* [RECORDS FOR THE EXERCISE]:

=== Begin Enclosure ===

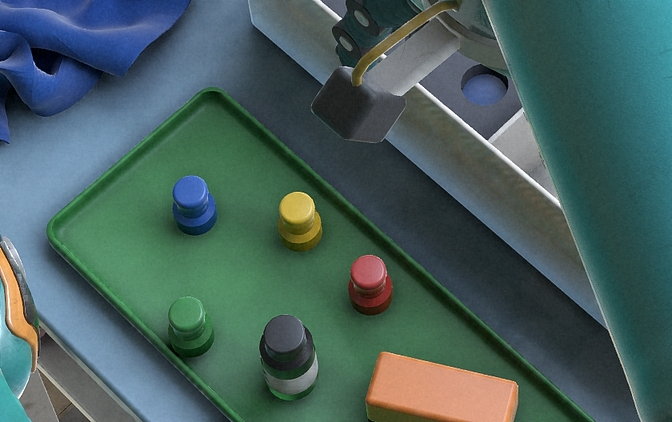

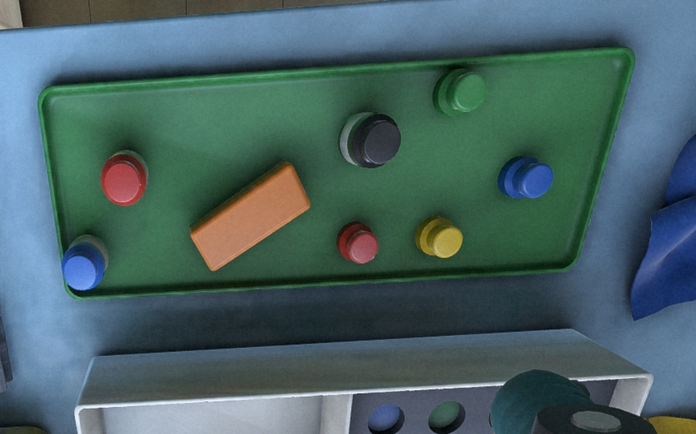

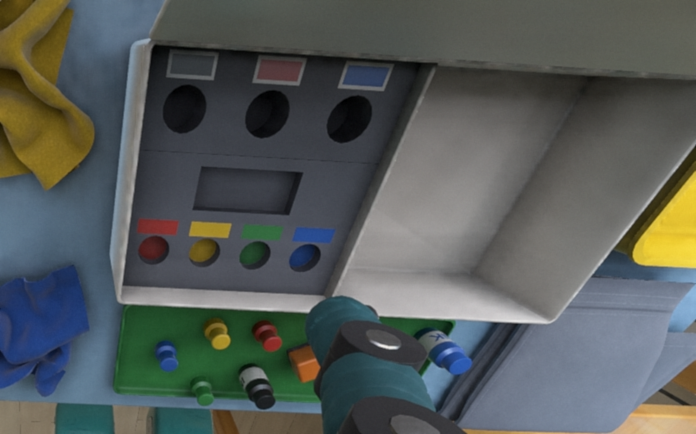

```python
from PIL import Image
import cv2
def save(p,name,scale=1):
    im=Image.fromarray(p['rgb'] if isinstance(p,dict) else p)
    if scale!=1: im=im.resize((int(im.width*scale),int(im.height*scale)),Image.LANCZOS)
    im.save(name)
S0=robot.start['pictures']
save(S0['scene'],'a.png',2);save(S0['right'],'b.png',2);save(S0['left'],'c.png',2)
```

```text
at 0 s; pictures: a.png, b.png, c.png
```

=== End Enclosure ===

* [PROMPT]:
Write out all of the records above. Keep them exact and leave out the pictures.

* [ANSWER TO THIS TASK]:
```python
from PIL import Image
import cv2
def save(p,name,scale=1):
    im=Image.fromarray(p['rgb'] if isinstance(p,dict) else p)
    if scale!=1: im=im.resize((int(im.width*scale),int(im.height*scale)),Image.LANCZOS)
    im.save(name)
S0=robot.start['pictures']
save(S0['scene'],'a.png',2);save(S0['right'],'b.png',2);save(S0['left'],'c.png',2)
```

```text
at 0 s; pictures: a.png, b.png, c.png
```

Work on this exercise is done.